Glauber Severino, Autres Brésil, 9 avril 2019
Ce 7 avril à Rio de Janeiro, Evaldo dos Santos Rosa, un musicien de 51 ans, conduit sa famille en voiture chez des amis pour y fêter la naissance d’un enfant. Soudain, sa voiture est criblée de balles tirées par des soldats en patrouille dans le quartier de Guadalupe (zone ouest de la ville) : 80 impacts au total. Evaldo arrive in extremis à faire virer la voiture pour protéger sa femme, son fils de sept ans et sa filleule de treize ans, assis à l’arrière. Ceux-ci s’en sont miraculeusement sortis indemnes. Mais le musicien, ainsi qu’un passant, sont tués. Le beau-père d’Evaldo, assis sur le siège passager, a été blessé.
Le commissaire de police responsable de l’enquête a déclaré que les militaires ont vraisemblablement tiré sur la voiture « par erreur ». Après avoir livré plusieurs versions contradictoires, le commandement local a décidé de renvoyer de leurs fonctions dix des douze militaires présents, qui ont également été arrêtés pour violation des règlements. Mais c’est finalement l’état-major brésilien qui décidera d’éventuelles poursuites pénales, comme le prévoit une loi promulguée en 2017 qui exempte l’armée de rendre des comptes devant la justice civile.
Snipers sur les toits et projet de loi instaurant un « permis de tuer » pour la police
Durant les mois de janvier et février 2019, les forces de l’ordre ont été particulièrement meurtrières dans l’État de Rio de Janeiro : 305 homicides « dus à l’intervention d’un agent de l’État » – policier ou militaire – ont été recensés par l’Institut de sécurité publique (ISP), contre 259 pour la même période en 2018, en augmentation de 18 %. Soit plus de cinq personnes tuées par jour par les force de l’ordre ! Sur l’ensemble des 1375 homicides perpétrés à Rio de février à décembre 2018, un quart sont imputables à des policiers et des militaires, selon l’Observatoire de l’intervention. Le chiffre est en augmentation comparé à 2017 [1].
Cette augmentation des homicides perpétrés par les forces de l’ordre intervient alors qu’un nouveau gouverneur dirige l’État de Rio depuis les élections d’octobre 2018 : Wilson Witzel, du Parti social-chrétien (PSC, droite). Ancien militaire de la marine et ex-juge fédéral, il a promis de laisser carte blanche à la police. Proche du lobby parlementaire dit « de la balle », les pro-armes, qui a soutenu la candidature du président d’extrême-droite Jair Bolsonaro [2], le nouveau gouverneur promeut une politique d’élimination physique des « bandits », préconisant le recours à des snipers, postés sur les points hauts de la ville, pour neutraliser les membres des bandes liées au trafic de drogues.

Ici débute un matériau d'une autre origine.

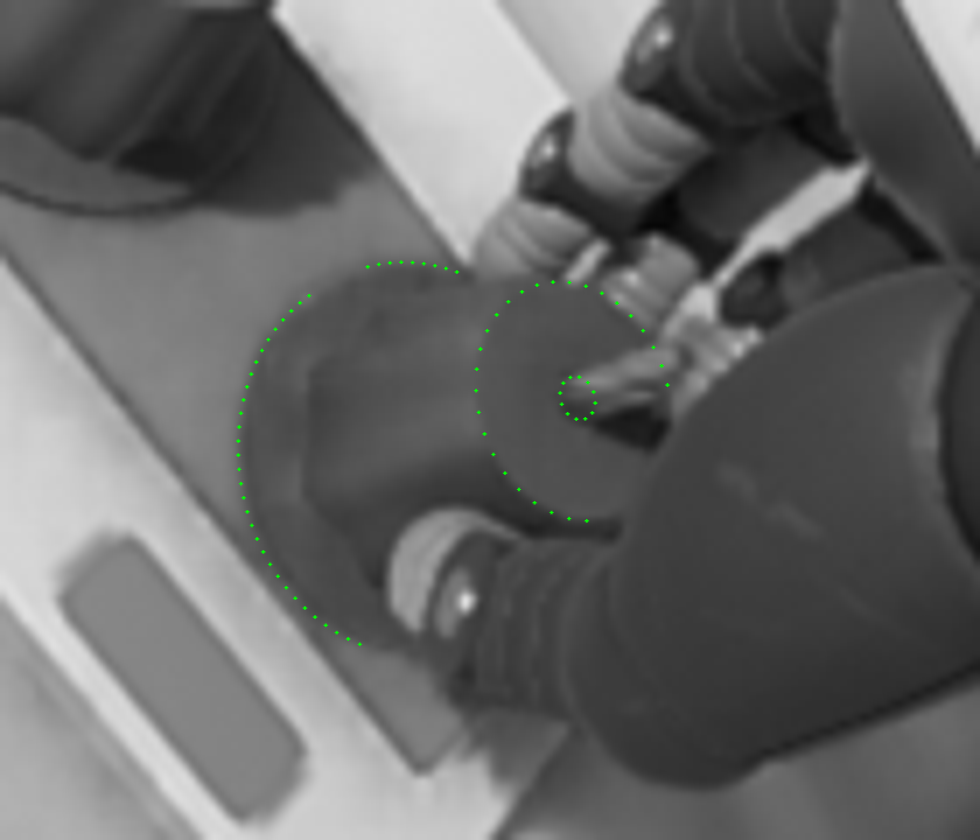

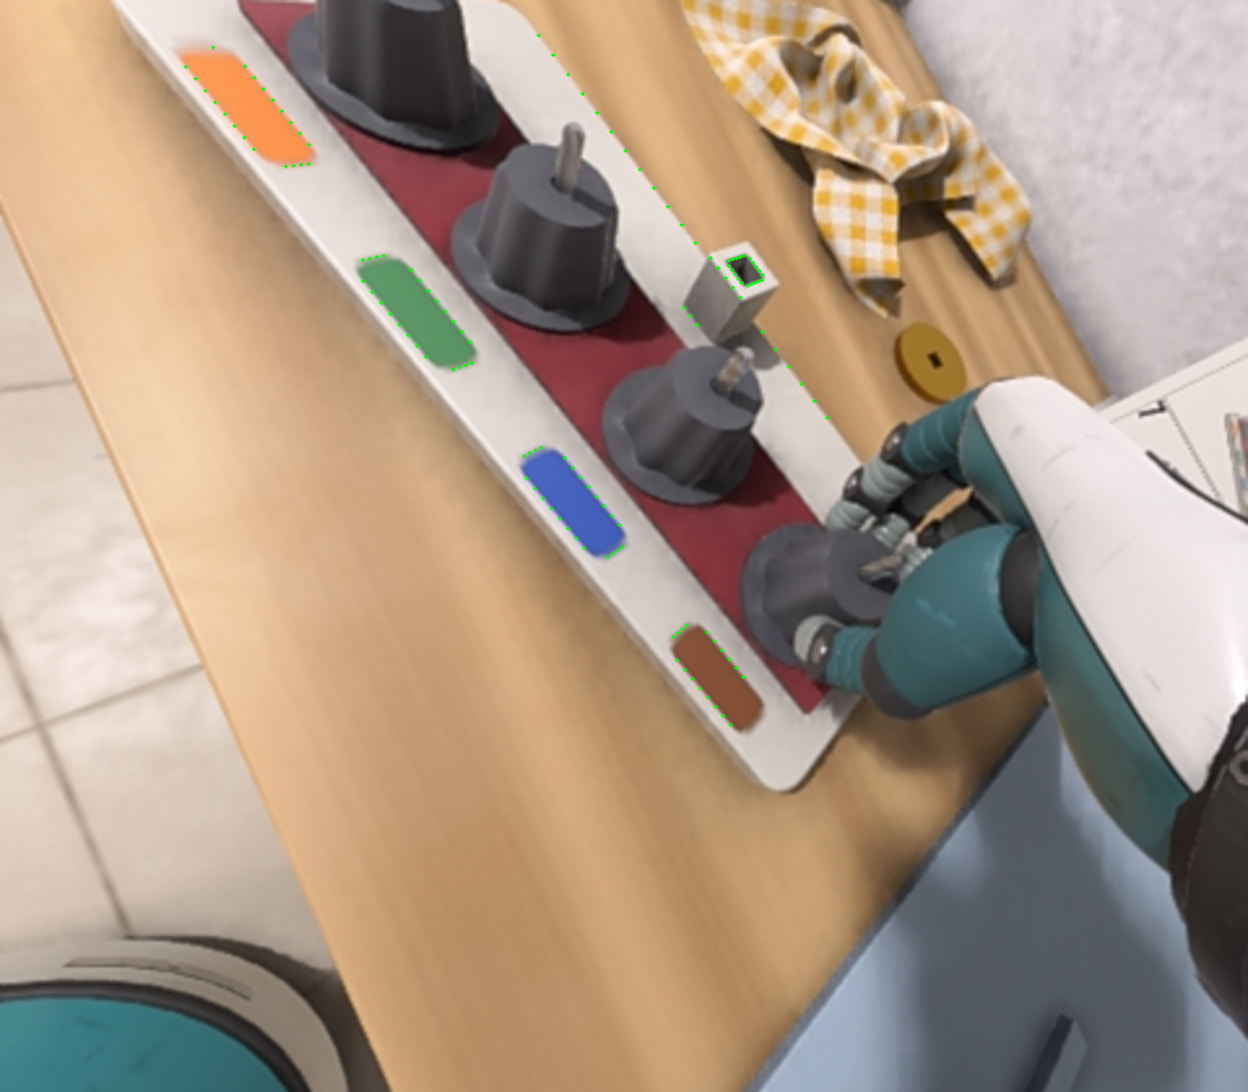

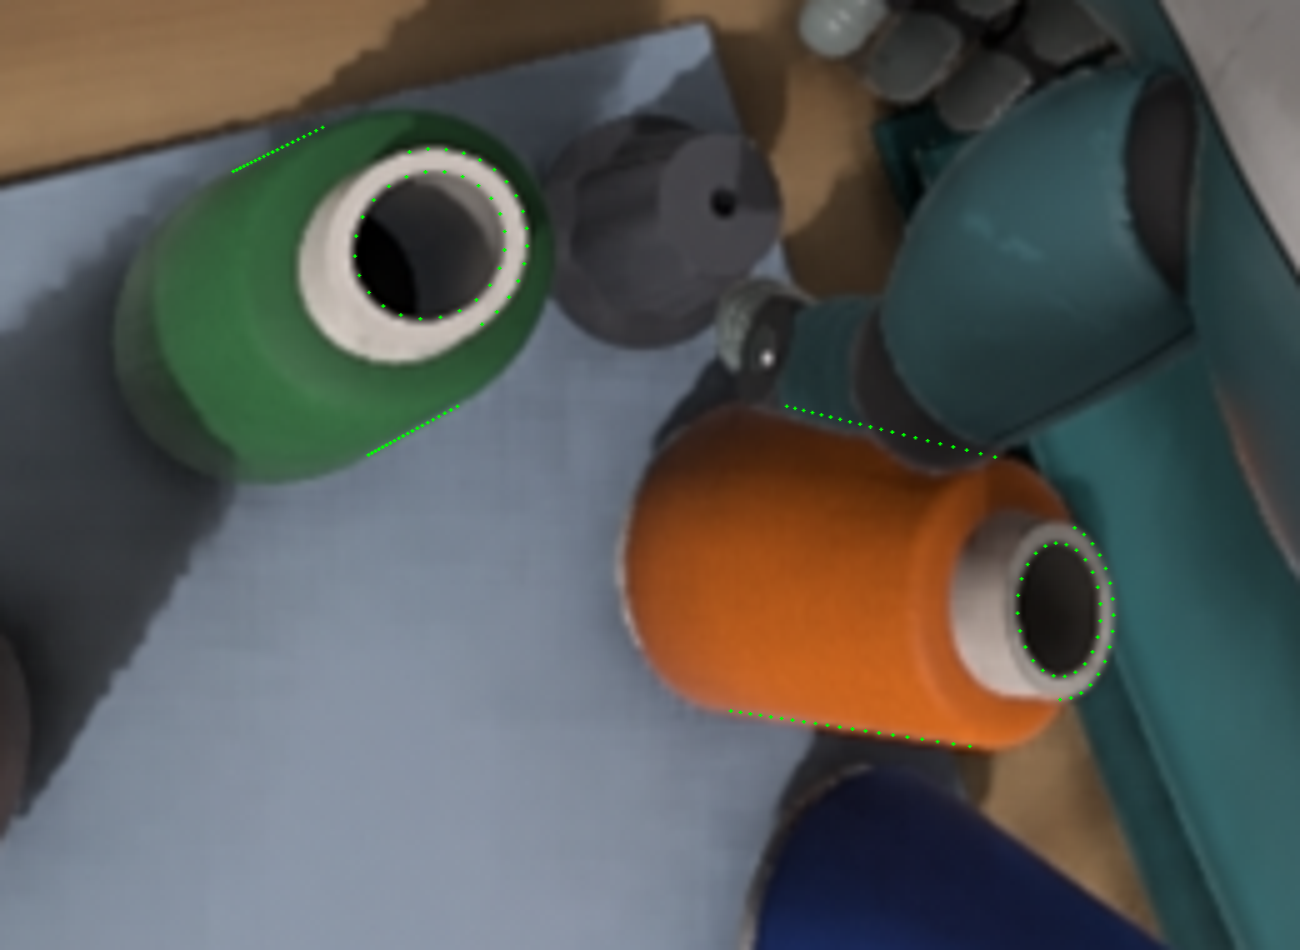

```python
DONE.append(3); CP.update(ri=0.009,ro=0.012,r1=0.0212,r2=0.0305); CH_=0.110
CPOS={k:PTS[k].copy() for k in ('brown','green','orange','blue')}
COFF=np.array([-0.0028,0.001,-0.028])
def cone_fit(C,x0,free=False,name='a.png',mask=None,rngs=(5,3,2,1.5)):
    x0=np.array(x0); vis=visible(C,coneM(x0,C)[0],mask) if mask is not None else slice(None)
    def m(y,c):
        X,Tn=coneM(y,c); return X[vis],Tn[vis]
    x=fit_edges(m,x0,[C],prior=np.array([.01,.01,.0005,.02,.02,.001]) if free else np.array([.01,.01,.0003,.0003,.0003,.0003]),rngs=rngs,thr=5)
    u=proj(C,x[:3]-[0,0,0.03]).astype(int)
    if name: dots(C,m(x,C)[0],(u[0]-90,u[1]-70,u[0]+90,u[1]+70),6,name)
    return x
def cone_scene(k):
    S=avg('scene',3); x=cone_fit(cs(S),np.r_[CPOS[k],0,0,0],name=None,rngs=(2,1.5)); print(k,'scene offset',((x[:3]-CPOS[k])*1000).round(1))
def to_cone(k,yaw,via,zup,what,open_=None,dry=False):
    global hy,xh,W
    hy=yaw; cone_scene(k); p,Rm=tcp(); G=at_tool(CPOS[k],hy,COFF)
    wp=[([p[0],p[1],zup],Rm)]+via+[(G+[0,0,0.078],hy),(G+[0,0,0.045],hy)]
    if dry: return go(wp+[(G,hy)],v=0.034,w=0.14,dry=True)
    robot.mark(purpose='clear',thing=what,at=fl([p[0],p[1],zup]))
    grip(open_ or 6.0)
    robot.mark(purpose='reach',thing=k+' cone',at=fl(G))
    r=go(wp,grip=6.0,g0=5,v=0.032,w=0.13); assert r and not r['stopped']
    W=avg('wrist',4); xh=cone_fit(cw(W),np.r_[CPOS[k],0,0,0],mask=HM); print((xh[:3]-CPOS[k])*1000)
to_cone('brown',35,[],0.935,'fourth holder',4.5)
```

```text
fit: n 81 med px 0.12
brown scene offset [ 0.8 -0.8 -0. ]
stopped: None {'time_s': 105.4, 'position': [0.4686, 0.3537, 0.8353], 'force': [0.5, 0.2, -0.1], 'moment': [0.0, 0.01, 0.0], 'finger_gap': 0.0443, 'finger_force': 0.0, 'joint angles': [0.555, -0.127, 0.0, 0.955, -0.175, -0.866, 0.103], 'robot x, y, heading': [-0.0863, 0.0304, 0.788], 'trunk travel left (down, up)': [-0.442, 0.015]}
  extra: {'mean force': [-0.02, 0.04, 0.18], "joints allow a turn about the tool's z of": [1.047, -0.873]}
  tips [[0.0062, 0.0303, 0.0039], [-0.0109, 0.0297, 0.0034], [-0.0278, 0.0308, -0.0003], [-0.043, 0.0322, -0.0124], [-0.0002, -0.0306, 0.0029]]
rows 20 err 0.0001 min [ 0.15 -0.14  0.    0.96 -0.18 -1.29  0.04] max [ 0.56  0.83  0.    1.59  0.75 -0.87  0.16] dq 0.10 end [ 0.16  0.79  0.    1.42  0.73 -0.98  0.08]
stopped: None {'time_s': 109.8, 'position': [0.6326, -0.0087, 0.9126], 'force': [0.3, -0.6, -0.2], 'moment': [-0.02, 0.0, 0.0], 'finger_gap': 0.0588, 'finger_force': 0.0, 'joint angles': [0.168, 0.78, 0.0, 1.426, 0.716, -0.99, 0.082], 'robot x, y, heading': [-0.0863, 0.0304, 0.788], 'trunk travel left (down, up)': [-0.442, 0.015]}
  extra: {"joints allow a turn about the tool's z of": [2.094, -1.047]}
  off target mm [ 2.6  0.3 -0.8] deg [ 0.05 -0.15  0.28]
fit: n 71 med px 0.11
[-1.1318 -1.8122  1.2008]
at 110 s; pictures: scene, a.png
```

Ce programme de sécurité publique ultra-violent est soutenu par le président Jair Bolsonaro. Un projet de loi fédérale « anti-crime et anti-corruption » est d’ailleurs en préparation. Il prévoit notamment que les exactions policières puissent être considérées comme de la légitime défense lorsque l’agent des forces d’ordre agit « sous l’emprise d’une peur excusable, de la surprise ou d’une émotion violente ». La mesure est dénoncée par la société civile comme un « permis de tuer », qui ciblera encore davantage les quartiers populaires et la population brésilienne noire, particulièrement visée par les tirs policiers. Une campagne a été lancée par des mouvements sociaux et les ONG contre ce projet, qu’ils jugent totalement inefficaces dans un pays rongé par la criminalité, la corruption, les gangs ou les milices politico-mafieuses souvent liées à la droite extrême et très présentes à Rio.